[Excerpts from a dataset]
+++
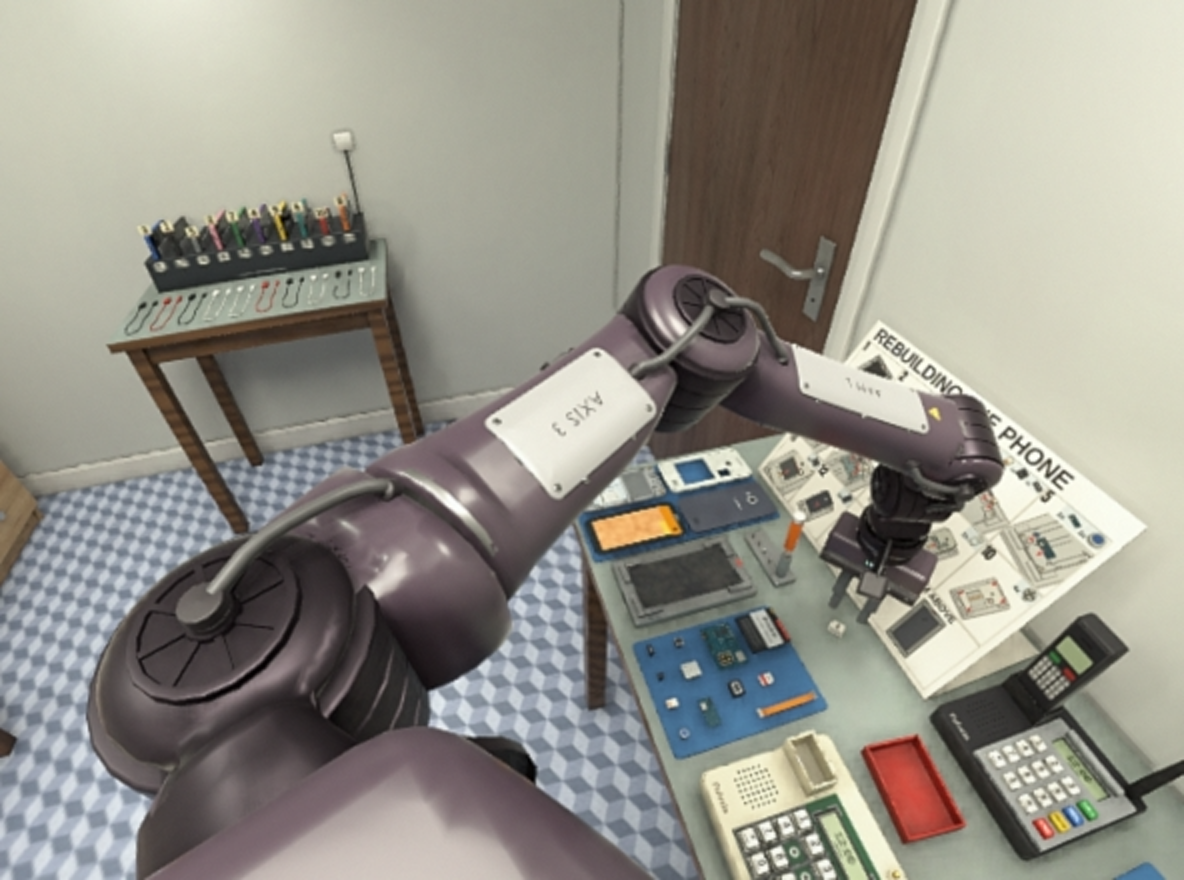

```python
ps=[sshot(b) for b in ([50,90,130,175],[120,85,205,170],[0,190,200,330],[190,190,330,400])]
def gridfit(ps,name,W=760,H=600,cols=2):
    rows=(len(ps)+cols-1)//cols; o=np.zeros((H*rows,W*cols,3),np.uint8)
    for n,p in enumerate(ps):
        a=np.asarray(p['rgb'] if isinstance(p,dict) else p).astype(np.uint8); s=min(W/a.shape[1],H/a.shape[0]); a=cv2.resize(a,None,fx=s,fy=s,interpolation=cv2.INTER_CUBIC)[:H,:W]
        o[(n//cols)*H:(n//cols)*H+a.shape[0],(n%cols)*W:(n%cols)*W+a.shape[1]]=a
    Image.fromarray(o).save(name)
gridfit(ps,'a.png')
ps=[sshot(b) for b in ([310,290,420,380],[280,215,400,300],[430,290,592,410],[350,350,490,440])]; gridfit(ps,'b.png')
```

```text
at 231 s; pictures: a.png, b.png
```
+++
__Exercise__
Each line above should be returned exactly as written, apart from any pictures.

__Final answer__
```python
ps=[sshot(b) for b in ([50,90,130,175],[120,85,205,170],[0,190,200,330],[190,190,330,400])]
def gridfit(ps,name,W=760,H=600,cols=2):
    rows=(len(ps)+cols-1)//cols; o=np.zeros((H*rows,W*cols,3),np.uint8)
    for n,p in enumerate(ps):
        a=np.asarray(p['rgb'] if isinstance(p,dict) else p).astype(np.uint8); s=min(W/a.shape[1],H/a.shape[0]); a=cv2.resize(a,None,fx=s,fy=s,interpolation=cv2.INTER_CUBIC)[:H,:W]
        o[(n//cols)*H:(n//cols)*H+a.shape[0],(n%cols)*W:(n%cols)*W+a.shape[1]]=a
    Image.fromarray(o).save(name)
gridfit(ps,'a.png')
ps=[sshot(b) for b in ([310,290,420,380],[280,215,400,300],[430,290,592,410],[350,350,490,440])]; gridfit(ps,'b.png')
```

```text
at 231 s; pictures: a.png, b.png
```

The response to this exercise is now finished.